ギルベルトはまさしくその剣の腕を買われたので、フランツやリヒトも敵わない。
「わたしの従者ですけど?」
「ただの従者がギルベルトに勝つわけがないだろう!」
「まぁ、ただの従者なんて言っておりませんわ。マコトは剣の腕も確かで料理も乗馬も狩りもできる大変優秀なわたしの従者です」
ついでに言えば以前にルティアナにキャンプなんて言葉を教えてしまったおかげで、興味津々のルティアナのために野営の手際も完璧にして実際何度か『キャンプ』したし、ルティアナの髪の手入れだけでなく綺麗に編むこともできる。掃除も洗濯もできる。
「これで納得いただけたでしょう? マコトは足手まといになんてなりません」
ルティアナの言葉を誰も否定できなかった。
――お嬢様が胸を張ることじゃありませんけどね、とマコトは笑いつつも藪蛇なので口には出さない。
マコトが強くなったのもルティアナが与えてくれた環境によるものなので、まぁ二割くらいはルティアナの功績なのだろうか。

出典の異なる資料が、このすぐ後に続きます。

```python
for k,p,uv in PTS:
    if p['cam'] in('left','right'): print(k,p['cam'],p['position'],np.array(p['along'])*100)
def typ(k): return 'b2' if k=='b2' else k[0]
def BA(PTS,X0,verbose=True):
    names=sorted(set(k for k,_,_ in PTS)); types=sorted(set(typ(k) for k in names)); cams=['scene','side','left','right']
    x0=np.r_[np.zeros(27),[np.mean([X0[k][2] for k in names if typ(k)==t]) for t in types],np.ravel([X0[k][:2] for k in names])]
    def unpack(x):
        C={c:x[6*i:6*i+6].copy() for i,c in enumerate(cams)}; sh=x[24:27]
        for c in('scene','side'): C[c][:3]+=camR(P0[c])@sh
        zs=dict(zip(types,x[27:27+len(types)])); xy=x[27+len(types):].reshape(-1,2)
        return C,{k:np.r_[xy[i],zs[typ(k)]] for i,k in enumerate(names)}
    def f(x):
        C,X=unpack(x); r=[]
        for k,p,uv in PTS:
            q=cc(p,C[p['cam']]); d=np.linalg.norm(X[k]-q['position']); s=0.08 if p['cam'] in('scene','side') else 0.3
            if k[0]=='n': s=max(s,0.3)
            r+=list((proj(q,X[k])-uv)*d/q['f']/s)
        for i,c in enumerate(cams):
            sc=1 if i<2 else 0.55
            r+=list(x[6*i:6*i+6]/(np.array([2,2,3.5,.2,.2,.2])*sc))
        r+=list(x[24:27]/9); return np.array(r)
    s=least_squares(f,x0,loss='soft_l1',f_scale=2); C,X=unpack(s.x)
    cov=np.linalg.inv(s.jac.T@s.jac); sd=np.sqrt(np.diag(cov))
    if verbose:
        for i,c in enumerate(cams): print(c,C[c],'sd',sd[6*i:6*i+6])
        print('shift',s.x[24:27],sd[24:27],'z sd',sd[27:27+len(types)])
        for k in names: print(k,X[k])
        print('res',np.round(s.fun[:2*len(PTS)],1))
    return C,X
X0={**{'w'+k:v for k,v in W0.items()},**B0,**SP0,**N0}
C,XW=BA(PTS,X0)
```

「……わかった、同行を認める。おまえよりは役に立つだろう」
「聞き捨てならない言葉もあったようですけど、聞かなかったことにしますわ。マコトは誰よりも役に立ちます」
ふん、とルティアナはフランツの言葉を訂正する。
ごたごたしているうちに出立の時間は遅れてしまった。早く移動しなければ早速野宿になるのではないだろうか。ルティアナは別にそれでもかまわないが。
「そこらへんの姫さんより融通ききそうで助かるなぁ」
はは、と笑いながらギルベルトが言う。マコトに負けたというのに、いっそ清々しい様子だった。
公爵令嬢という立場からして、馬車での移動でないとダメだ野宿なんて嫌だ、いつでも綺麗に着飾っていたい、とでも言うと思われていたのだろうか。
リヒトやフランツが馬に乗ったところで、そういえば、とルティアナはゼストを見た。やって来たときにギルベルトの後ろに乗っていたということは、一人で馬に乗ることができないのだろう。
「ゼスト、わたしの馬に乗ります?」
「え」
見たところギルベルトに慣れているというわけでもないようだし(おそらくフランツやリヒトに比べればマシというだけだ)それならばルティアナの馬に乗ったほうがいいと思ったのだが、ゼストは固まった。
「……重さ的にもそのほうが馬に負担がかからないと思うのだけど……嫌かしら?」
さすがに女性の後ろに乗せてもらう、というのは男子としては恥ずかしい――が、ルティアナには分からないのだろう。きょとん、と首を傾げている。
「……ゼスト様、よければ俺の後ろに乗ってください。お嬢様、いくらゼスト様が可愛くても一応は男性ですから」
後ろに乗せるとかそんな密着した体制はどうかと思います、とまでは口に出せなかった。
ほっとしたようにゼストはマコトの後ろに乗ってしまったので、ルティアナとしてはなんだか可愛い弟を横取りされた気分である。
「予定が既に大きく狂ってますから、早く出立しましょう」
少し苛立った様子のリヒトに急かされ、ようやく一行はアークライト家をあとにした。